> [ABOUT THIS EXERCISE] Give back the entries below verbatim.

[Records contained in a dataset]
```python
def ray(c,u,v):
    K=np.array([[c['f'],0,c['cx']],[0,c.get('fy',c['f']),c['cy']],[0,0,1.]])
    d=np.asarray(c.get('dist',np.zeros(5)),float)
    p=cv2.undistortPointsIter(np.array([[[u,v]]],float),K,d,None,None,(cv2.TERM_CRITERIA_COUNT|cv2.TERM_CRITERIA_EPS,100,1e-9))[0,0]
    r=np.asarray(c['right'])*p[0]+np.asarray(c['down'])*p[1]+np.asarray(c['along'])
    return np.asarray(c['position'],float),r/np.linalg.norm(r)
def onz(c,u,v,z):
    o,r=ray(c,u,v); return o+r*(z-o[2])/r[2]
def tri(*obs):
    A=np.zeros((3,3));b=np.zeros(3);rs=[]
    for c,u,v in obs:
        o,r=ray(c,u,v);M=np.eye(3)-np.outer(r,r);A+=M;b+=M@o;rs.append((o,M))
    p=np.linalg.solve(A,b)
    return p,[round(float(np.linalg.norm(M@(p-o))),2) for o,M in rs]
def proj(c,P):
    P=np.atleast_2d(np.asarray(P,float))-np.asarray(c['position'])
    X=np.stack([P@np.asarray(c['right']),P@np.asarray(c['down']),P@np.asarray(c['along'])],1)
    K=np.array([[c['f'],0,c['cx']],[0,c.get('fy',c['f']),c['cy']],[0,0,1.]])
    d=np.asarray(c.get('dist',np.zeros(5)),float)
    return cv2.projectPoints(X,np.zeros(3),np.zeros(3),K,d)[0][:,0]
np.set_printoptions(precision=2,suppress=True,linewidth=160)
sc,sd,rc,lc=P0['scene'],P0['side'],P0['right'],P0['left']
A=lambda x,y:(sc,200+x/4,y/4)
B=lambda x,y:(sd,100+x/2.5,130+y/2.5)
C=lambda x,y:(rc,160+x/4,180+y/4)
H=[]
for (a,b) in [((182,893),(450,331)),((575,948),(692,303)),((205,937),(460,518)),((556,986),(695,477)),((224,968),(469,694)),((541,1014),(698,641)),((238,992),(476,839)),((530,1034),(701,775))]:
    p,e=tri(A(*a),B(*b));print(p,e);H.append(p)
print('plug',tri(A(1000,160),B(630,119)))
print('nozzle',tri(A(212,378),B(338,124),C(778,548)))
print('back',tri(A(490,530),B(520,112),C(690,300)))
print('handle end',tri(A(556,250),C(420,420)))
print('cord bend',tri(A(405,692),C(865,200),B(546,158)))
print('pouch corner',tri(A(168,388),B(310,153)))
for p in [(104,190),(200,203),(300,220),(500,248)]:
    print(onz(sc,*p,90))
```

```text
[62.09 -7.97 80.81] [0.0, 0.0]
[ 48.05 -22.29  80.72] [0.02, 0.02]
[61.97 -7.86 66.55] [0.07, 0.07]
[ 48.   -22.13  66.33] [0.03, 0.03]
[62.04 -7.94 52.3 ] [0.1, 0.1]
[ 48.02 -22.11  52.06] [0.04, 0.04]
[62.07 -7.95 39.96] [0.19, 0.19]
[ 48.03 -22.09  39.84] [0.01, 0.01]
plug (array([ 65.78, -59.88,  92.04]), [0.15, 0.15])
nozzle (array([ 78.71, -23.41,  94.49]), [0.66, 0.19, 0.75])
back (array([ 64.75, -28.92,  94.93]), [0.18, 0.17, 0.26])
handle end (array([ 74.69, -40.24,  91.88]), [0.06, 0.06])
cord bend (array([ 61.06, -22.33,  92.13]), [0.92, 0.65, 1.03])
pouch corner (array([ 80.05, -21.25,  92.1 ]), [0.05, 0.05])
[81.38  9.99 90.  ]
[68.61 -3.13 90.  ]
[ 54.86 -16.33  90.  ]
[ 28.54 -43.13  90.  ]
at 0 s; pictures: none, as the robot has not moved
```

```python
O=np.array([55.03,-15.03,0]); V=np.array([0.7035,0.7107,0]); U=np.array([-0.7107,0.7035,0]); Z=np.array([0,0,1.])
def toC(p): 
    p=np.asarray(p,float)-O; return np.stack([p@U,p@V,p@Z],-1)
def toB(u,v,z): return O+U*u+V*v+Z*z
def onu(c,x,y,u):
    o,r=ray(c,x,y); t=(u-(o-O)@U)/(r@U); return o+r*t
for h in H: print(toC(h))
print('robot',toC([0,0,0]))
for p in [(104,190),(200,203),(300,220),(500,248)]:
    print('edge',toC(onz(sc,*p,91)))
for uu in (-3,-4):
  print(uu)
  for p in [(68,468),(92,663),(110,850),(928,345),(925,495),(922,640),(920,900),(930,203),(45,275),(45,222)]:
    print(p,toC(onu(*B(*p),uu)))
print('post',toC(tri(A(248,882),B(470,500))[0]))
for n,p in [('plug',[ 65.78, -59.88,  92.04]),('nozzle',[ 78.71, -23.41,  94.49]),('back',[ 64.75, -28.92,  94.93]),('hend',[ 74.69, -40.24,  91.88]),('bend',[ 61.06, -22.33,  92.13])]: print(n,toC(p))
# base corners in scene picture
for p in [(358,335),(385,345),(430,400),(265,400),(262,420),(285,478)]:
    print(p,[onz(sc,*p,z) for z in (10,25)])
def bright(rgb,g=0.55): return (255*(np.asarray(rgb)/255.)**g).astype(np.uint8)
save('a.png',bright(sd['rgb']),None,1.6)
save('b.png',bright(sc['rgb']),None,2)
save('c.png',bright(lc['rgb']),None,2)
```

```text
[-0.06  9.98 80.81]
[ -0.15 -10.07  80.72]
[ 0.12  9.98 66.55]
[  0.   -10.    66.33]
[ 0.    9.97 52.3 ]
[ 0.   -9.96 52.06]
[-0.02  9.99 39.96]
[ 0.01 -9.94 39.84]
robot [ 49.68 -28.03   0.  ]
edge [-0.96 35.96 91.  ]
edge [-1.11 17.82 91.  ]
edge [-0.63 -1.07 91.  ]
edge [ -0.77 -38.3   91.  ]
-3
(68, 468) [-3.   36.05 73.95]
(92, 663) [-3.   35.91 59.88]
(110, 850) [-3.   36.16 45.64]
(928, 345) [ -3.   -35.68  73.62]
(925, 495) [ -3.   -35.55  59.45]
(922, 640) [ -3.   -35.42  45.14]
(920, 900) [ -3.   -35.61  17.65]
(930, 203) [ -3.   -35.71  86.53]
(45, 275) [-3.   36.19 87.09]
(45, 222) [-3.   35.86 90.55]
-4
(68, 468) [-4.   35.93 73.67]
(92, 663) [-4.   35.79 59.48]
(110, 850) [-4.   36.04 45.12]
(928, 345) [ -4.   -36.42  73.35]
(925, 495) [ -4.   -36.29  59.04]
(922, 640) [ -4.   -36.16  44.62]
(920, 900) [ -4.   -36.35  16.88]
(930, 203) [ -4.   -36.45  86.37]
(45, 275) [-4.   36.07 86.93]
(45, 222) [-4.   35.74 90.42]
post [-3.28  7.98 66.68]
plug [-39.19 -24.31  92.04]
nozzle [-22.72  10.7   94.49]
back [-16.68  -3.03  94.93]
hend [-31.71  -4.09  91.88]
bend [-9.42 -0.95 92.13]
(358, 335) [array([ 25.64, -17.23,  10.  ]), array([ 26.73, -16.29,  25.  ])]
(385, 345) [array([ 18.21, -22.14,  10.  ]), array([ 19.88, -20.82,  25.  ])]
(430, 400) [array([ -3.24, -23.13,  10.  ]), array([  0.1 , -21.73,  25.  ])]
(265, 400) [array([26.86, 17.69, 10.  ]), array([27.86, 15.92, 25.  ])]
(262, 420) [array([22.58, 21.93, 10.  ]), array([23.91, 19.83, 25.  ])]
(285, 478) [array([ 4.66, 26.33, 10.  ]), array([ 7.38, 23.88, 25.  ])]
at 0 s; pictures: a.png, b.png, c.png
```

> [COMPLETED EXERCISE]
```python
def ray(c,u,v):
    K=np.array([[c['f'],0,c['cx']],[0,c.get('fy',c['f']),c['cy']],[0,0,1.]])
    d=np.asarray(c.get('dist',np.zeros(5)),float)
    p=cv2.undistortPointsIter(np.array([[[u,v]]],float),K,d,None,None,(cv2.TERM_CRITERIA_COUNT|cv2.TERM_CRITERIA_EPS,100,1e-9))[0,0]
    r=np.asarray(c['right'])*p[0]+np.asarray(c['down'])*p[1]+np.asarray(c['along'])
    return np.asarray(c['position'],float),r/np.linalg.norm(r)
def onz(c,u,v,z):
    o,r=ray(c,u,v); return o+r*(z-o[2])/r[2]
def tri(*obs):
    A=np.zeros((3,3));b=np.zeros(3);rs=[]
    for c,u,v in obs:
        o,r=ray(c,u,v);M=np.eye(3)-np.outer(r,r);A+=M;b+=M@o;rs.append((o,M))
    p=np.linalg.solve(A,b)
    return p,[round(float(np.linalg.norm(M@(p-o))),2) for o,M in rs]
def proj(c,P):
    P=np.atleast_2d(np.asarray(P,float))-np.asarray(c['position'])
    X=np.stack([P@np.asarray(c['right']),P@np.asarray(c['down']),P@np.asarray(c['along'])],1)
    K=np.array([[c['f'],0,c['cx']],[0,c.get('fy',c['f']),c['cy']],[0,0,1.]])
    d=np.asarray(c.get('dist',np.zeros(5)),float)
    return cv2.projectPoints(X,np.zeros(3),np.zeros(3),K,d)[0][:,0]
np.set_printoptions(precision=2,suppress=True,linewidth=160)
sc,sd,rc,lc=P0['scene'],P0['side'],P0['right'],P0['left']
A=lambda x,y:(sc,200+x/4,y/4)
B=lambda x,y:(sd,100+x/2.5,130+y/2.5)
C=lambda x,y:(rc,160+x/4,180+y/4)
H=[]
for (a,b) in [((182,893),(450,331)),((575,948),(692,303)),((205,937),(460,518)),((556,986),(695,477)),((224,968),(469,694)),((541,1014),(698,641)),((238,992),(476,839)),((530,1034),(701,775))]:
    p,e=tri(A(*a),B(*b));print(p,e);H.append(p)
print('plug',tri(A(1000,160),B(630,119)))
print('nozzle',tri(A(212,378),B(338,124),C(778,548)))
print('back',tri(A(490,530),B(520,112),C(690,300)))
print('handle end',tri(A(556,250),C(420,420)))
print('cord bend',tri(A(405,692),C(865,200),B(546,158)))
print('pouch corner',tri(A(168,388),B(310,153)))
for p in [(104,190),(200,203),(300,220),(500,248)]:
    print(onz(sc,*p,90))
```

```text
[62.09 -7.97 80.81] [0.0, 0.0]
[ 48.05 -22.29  80.72] [0.02, 0.02]
[61.97 -7.86 66.55] [0.07, 0.07]
[ 48.   -22.13  66.33] [0.03, 0.03]
[62.04 -7.94 52.3 ] [0.1, 0.1]
[ 48.02 -22.11  52.06] [0.04, 0.04]
[62.07 -7.95 39.96] [0.19, 0.19]
[ 48.03 -22.09  39.84] [0.01, 0.01]
plug (array([ 65.78, -59.88,  92.04]), [0.15, 0.15])
nozzle (array([ 78.71, -23.41,  94.49]), [0.66, 0.19, 0.75])
back (array([ 64.75, -28.92,  94.93]), [0.18, 0.17, 0.26])
handle end (array([ 74.69, -40.24,  91.88]), [0.06, 0.06])
cord bend (array([ 61.06, -22.33,  92.13]), [0.92, 0.65, 1.03])
pouch corner (array([ 80.05, -21.25,  92.1 ]), [0.05, 0.05])
[81.38  9.99 90.  ]
[68.61 -3.13 90.  ]
[ 54.86 -16.33  90.  ]
[ 28.54 -43.13  90.  ]
at 0 s; pictures: none, as the robot has not moved
```

```python
O=np.array([55.03,-15.03,0]); V=np.array([0.7035,0.7107,0]); U=np.array([-0.7107,0.7035,0]); Z=np.array([0,0,1.])
def toC(p): 
    p=np.asarray(p,float)-O; return np.stack([p@U,p@V,p@Z],-1)
def toB(u,v,z): return O+U*u+V*v+Z*z
def onu(c,x,y,u):
    o,r=ray(c,x,y); t=(u-(o-O)@U)/(r@U); return o+r*t
for h in H: print(toC(h))
print('robot',toC([0,0,0]))
for p in [(104,190),(200,203),(300,220),(500,248)]:
    print('edge',toC(onz(sc,*p,91)))
for uu in (-3,-4):
  print(uu)
  for p in [(68,468),(92,663),(110,850),(928,345),(925,495),(922,640),(920,900),(930,203),(45,275),(45,222)]:
    print(p,toC(onu(*B(*p),uu)))
print('post',toC(tri(A(248,882),B(470,500))[0]))
for n,p in [('plug',[ 65.78, -59.88,  92.04]),('nozzle',[ 78.71, -23.41,  94.49]),('back',[ 64.75, -28.92,  94.93]),('hend',[ 74.69, -40.24,  91.88]),('bend',[ 61.06, -22.33,  92.13])]: print(n,toC(p))
# base corners in scene picture
for p in [(358,335),(385,345),(430,400),(265,400),(262,420),(285,478)]:
    print(p,[onz(sc,*p,z) for z in (10,25)])
def bright(rgb,g=0.55): return (255*(np.asarray(rgb)/255.)**g).astype(np.uint8)
save('a.png',bright(sd['rgb']),None,1.6)
save('b.png',bright(sc['rgb']),None,2)
save('c.png',bright(lc['rgb']),None,2)
```

```text
[-0.06  9.98 80.81]
[ -0.15 -10.07  80.72]
[ 0.12  9.98 66.55]
[  0.   -10.    66.33]
[ 0.    9.97 52.3 ]
[ 0.   -9.96 52.06]
[-0.02  9.99 39.96]
[ 0.01 -9.94 39.84]
robot [ 49.68 -28.03   0.  ]
edge [-0.96 35.96 91.  ]
edge [-1.11 17.82 91.  ]
edge [-0.63 -1.07 91.  ]
edge [ -0.77 -38.3   91.  ]
-3
(68, 468) [-3.   36.05 73.95]
(92, 663) [-3.   35.91 59.88]
(110, 850) [-3.   36.16 45.64]
(928, 345) [ -3.   -35.68  73.62]
(925, 495) [ -3.   -35.55  59.45]
(922, 640) [ -3.   -35.42  45.14]
(920, 900) [ -3.   -35.61  17.65]
(930, 203) [ -3.   -35.71  86.53]
(45, 275) [-3.   36.19 87.09]
(45, 222) [-3.   35.86 90.55]
-4
(68, 468) [-4.   35.93 73.67]
(92, 663) [-4.   35.79 59.48]
(110, 850) [-4.   36.04 45.12]
(928, 345) [ -4.   -36.42  73.35]
(925, 495) [ -4.   -36.29  59.04]
(922, 640) [ -4.   -36.16  44.62]
(920, 900) [ -4.   -36.35  16.88]
(930, 203) [ -4.   -36.45  86.37]
(45, 275) [-4.   36.07 86.93]
(45, 222) [-4.   35.74 90.42]
post [-3.28  7.98 66.68]
plug [-39.19 -24.31  92.04]
nozzle [-22.72  10.7   94.49]
back [-16.68  -3.03  94.93]
hend [-31.71  -4.09  91.88]
bend [-9.42 -0.95 92.13]
(358, 335) [array([ 25.64, -17.23,  10.  ]), array([ 26.73, -16.29,  25.  ])]
(385, 345) [array([ 18.21, -22.14,  10.  ]), array([ 19.88, -20.82,  25.  ])]
(430, 400) [array([ -3.24, -23.13,  10.  ]), array([  0.1 , -21.73,  25.  ])]
(265, 400) [array([26.86, 17.69, 10.  ]), array([27.86, 15.92, 25.  ])]
(262, 420) [array([22.58, 21.93, 10.  ]), array([23.91, 19.83, 25.  ])]
(285, 478) [array([ 4.66, 26.33, 10.  ]), array([ 7.38, 23.88, 25.  ])]
at 0 s; pictures: a.png, b.png, c.png
```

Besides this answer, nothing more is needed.